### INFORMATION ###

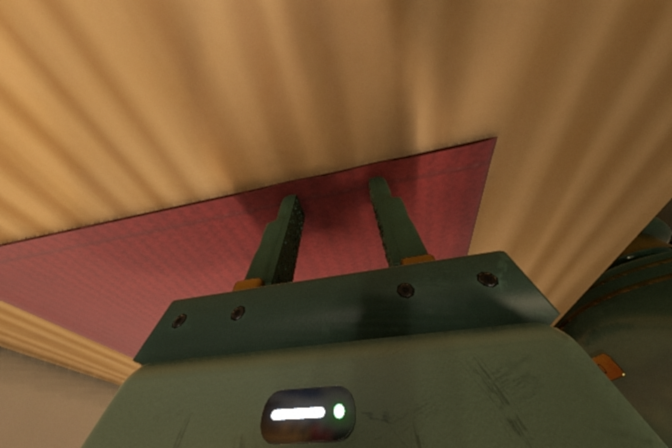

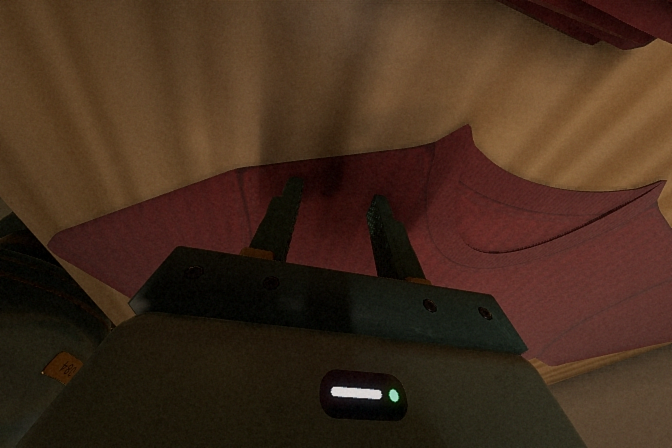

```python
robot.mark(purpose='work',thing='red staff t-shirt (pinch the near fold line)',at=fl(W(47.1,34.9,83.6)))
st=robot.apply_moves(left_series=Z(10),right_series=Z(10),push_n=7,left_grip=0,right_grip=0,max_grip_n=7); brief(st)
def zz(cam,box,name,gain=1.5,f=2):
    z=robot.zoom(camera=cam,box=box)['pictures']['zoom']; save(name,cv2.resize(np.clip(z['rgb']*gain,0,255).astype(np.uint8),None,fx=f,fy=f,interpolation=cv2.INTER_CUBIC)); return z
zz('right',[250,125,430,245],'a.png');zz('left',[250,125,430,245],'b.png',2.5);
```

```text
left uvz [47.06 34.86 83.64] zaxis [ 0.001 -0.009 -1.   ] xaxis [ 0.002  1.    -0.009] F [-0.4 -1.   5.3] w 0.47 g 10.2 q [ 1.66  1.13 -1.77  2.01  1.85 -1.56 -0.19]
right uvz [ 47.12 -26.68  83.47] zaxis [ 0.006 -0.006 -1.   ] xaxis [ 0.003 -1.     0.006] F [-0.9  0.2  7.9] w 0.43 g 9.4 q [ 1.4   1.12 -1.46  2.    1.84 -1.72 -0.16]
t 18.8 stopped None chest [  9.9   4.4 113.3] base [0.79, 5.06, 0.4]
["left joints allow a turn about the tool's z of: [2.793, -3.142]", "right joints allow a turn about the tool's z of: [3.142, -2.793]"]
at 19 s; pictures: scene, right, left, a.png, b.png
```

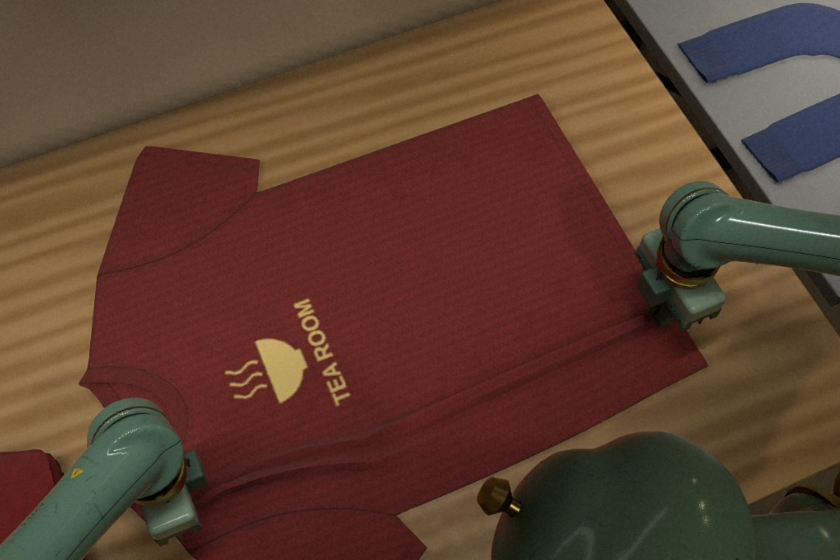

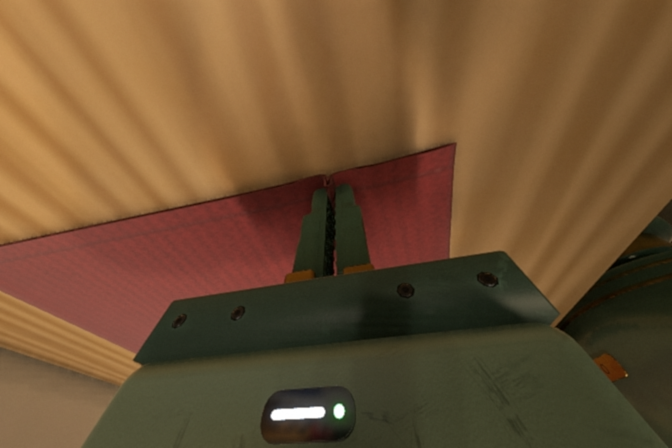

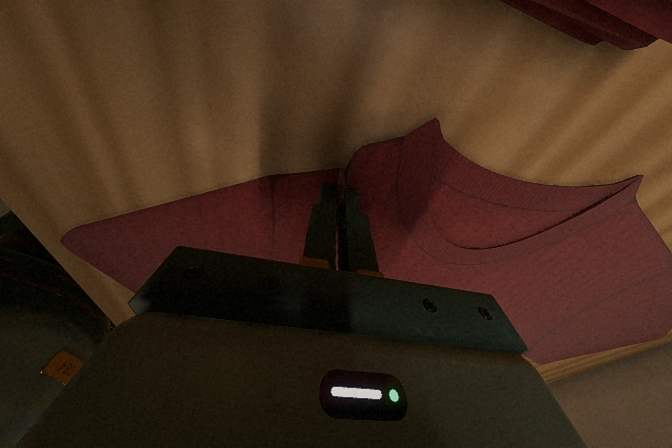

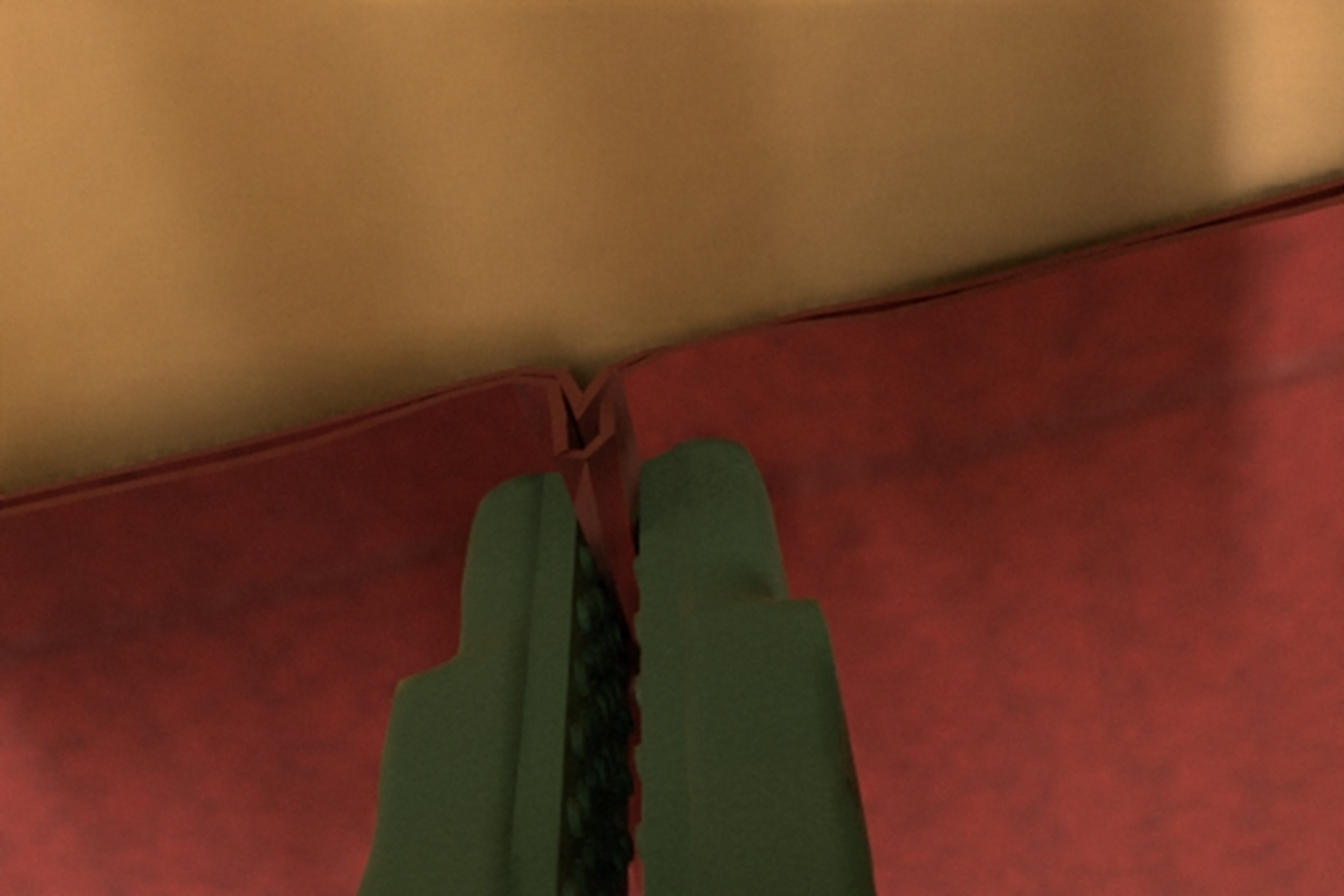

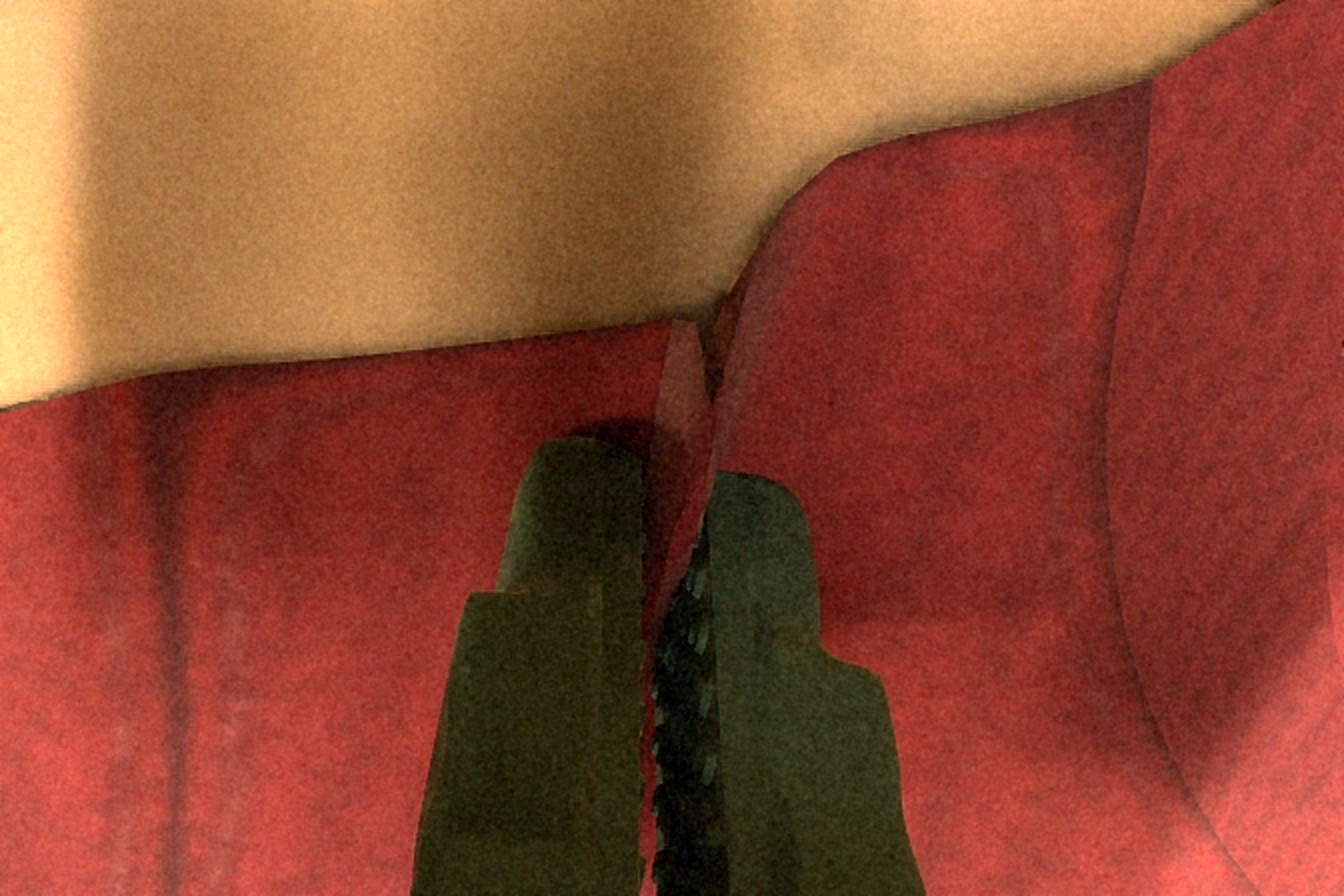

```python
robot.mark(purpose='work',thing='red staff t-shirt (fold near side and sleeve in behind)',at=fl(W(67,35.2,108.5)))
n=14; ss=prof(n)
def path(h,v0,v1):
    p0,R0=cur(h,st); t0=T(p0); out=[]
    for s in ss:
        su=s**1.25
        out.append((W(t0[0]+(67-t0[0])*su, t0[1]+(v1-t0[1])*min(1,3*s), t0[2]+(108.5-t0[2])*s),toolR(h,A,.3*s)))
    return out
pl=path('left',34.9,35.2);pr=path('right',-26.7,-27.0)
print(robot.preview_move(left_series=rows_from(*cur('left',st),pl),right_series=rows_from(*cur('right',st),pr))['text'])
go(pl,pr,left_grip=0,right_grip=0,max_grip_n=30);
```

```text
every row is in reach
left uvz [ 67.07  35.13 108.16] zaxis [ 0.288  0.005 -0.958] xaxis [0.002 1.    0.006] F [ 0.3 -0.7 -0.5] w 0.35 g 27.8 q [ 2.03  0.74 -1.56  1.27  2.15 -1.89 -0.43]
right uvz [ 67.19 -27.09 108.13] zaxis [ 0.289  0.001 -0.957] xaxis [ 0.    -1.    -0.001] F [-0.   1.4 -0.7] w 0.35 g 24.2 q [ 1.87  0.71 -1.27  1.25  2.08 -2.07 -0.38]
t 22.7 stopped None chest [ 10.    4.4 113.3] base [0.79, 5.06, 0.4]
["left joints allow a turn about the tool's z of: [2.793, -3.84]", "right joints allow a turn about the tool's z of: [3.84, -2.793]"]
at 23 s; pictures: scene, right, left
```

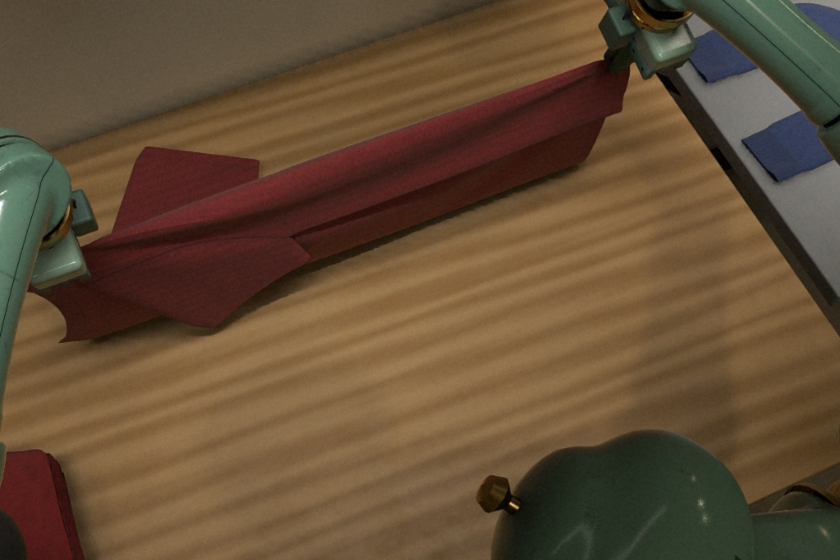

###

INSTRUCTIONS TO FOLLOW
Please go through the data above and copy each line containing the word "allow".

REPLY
["left joints allow a turn about the tool's z of: [2.793, -3.142]", "right joints allow a turn about the tool's z of: [3.142, -2.793]"]
["left joints allow a turn about the tool's z of: [2.793, -3.84]", "right joints allow a turn about the tool's z of: [3.84, -2.793]"]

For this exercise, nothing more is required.